A Few Thoughts on the Funding of Aging Research

Yesterday I stumbled onto a press release on the topic of funding from the Ellison Medical Foundation and the American Federation for Aging Research. I am very struck by the tone of the piece:

The Ellison Medical Foundation has awarded AFAR more than $2.8 million to support 45 postdoctoral fellows (both MDs and PhDs at any level of postdoctoral training) over the next three years in the fundamental mechanisms of aging. With this new commitment, the Ellison Medical Foundation/AFAR partnership has increased five-fold the number of researchers it will support.

...

There are so many promising scientists yet we are only able to fund eight percent of the applicants who seek grants. There's a potential to lose a tremendous brain trust of future leaders in aging research. The Ellison Medical Foundation has taken a lead role in helping the next generation of researchers establish careers and an aging society will benefit

...

In the face of this opportunity we currently see declining federal support for scientists. Those just beginning their careers are especially vulnerable as support dries up. Our hope is that this decline is temporary, yet even a temporary reduction in support for scientists just beginning their careers, or those deciding whether to stay in science or build a career elsewhere, could result in the loss of most of a whole generation of scientists.

...

"While AFAR-supported grant programs have traditionally focused on early-career scientists, it is also important to sustain that investment in our scientists at all stages of their careers," said Stephanie Lederman. This generous grant can make all the difference in allowing years of painstaking research to continue."

"Mid-career scientists, with newly acquired tenure, are at a unique career stage. Freed from worry about getting tenure and job stability, they have more intellectual freedom than they have ever had before. We hope to empower them to try riskier research with great potential pay-off, for themselves and for an aging society."

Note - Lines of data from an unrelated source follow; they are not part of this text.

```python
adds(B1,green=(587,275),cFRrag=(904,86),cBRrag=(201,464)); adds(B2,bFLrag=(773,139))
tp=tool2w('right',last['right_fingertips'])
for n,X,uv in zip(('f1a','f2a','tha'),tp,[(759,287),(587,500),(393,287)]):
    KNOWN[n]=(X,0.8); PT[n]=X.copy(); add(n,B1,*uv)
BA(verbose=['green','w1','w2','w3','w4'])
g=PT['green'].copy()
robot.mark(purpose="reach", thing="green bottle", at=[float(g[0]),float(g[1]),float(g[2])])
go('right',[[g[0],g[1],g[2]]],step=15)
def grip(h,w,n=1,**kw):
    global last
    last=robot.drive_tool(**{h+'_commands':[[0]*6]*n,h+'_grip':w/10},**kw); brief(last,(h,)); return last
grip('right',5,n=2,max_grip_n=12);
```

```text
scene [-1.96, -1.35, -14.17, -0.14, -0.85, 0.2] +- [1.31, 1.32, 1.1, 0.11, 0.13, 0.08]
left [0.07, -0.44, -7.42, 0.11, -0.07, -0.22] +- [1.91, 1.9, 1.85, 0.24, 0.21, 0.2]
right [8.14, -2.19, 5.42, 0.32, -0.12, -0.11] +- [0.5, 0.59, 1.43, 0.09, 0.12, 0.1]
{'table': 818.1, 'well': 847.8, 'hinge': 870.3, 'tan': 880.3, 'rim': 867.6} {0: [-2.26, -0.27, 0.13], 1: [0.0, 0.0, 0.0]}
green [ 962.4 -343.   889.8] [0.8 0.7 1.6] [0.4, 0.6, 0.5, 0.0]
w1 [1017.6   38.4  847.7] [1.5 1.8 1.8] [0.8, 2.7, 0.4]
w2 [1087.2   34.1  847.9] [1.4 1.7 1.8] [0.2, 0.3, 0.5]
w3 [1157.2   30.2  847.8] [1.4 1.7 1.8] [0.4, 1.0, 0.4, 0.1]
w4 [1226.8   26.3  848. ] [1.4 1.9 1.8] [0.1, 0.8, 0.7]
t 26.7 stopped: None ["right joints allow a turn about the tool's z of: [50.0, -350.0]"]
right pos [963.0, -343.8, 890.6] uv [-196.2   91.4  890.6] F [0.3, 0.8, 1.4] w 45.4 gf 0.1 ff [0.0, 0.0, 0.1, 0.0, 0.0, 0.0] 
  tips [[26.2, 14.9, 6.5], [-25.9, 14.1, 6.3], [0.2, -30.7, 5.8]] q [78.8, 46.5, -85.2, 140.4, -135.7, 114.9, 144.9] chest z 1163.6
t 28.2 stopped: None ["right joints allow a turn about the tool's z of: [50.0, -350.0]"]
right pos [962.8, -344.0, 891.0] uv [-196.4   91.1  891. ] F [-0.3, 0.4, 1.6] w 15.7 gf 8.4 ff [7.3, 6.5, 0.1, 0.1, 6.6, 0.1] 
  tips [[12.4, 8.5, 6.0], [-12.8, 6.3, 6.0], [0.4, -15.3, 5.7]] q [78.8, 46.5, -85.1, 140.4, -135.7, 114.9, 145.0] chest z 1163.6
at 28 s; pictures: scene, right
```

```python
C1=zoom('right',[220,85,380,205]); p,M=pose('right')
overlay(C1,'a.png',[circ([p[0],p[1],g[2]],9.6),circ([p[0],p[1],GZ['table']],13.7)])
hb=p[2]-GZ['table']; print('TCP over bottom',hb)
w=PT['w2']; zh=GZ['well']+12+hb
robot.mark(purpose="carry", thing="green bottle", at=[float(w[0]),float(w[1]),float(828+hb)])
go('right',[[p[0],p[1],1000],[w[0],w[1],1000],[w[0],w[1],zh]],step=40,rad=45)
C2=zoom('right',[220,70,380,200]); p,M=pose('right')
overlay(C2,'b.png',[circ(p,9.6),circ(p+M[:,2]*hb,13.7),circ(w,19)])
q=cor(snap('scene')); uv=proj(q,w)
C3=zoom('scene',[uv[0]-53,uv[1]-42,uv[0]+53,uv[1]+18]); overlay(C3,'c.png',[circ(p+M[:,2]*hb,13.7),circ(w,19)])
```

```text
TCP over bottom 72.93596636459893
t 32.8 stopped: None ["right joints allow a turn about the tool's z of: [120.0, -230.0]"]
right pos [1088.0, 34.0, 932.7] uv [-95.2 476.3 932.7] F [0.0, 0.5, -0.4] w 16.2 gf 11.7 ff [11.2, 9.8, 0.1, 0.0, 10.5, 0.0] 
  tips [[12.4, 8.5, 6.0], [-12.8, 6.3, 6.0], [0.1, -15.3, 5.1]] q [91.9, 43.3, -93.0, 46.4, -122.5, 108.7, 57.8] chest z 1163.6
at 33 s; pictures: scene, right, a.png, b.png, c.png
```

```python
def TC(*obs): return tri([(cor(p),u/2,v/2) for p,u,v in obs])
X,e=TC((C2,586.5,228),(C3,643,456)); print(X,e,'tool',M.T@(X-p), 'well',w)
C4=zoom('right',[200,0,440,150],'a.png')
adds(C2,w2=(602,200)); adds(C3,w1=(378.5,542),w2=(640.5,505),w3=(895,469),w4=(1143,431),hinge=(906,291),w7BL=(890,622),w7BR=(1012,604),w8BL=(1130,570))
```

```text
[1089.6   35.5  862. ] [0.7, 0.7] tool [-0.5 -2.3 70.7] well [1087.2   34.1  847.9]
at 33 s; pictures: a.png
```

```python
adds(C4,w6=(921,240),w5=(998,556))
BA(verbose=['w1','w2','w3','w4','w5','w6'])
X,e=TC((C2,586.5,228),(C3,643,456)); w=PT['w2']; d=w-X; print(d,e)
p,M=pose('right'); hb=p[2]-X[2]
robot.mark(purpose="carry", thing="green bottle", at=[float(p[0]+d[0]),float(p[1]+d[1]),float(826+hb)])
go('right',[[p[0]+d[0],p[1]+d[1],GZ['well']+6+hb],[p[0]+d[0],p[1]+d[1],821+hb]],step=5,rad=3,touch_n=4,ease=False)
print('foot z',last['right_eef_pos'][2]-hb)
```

This might as well be language lifted from a mythical government release on the Full Employment Act for Gerontologists. It's all so grey and tired - rescue the scientists, pay the scientists, help the scientists. Note the utter absence of any sort of discussion of goals or results. What are these scientists actually doing? What is the value of it? Where are they going? When will they get there? What does it mean to me?

This sort of thing is exactly why there is little public support for or understanding of mainstream aging research. I've long said that basic research is no different from any other human endeavor. It isn't magic, immune to planning - you can set goals, plans and schedules. You can invest in research in exactly the same way as commercial companies invest in research day in and day out. Those who claim that you can't set goals, timelines, explain matters to the public, create excitement and make real fireworks fly in an area of fundamental research are generally much more interested in the steady flow of dollars or their own particular hobby than in actually getting something meaningful accomplished.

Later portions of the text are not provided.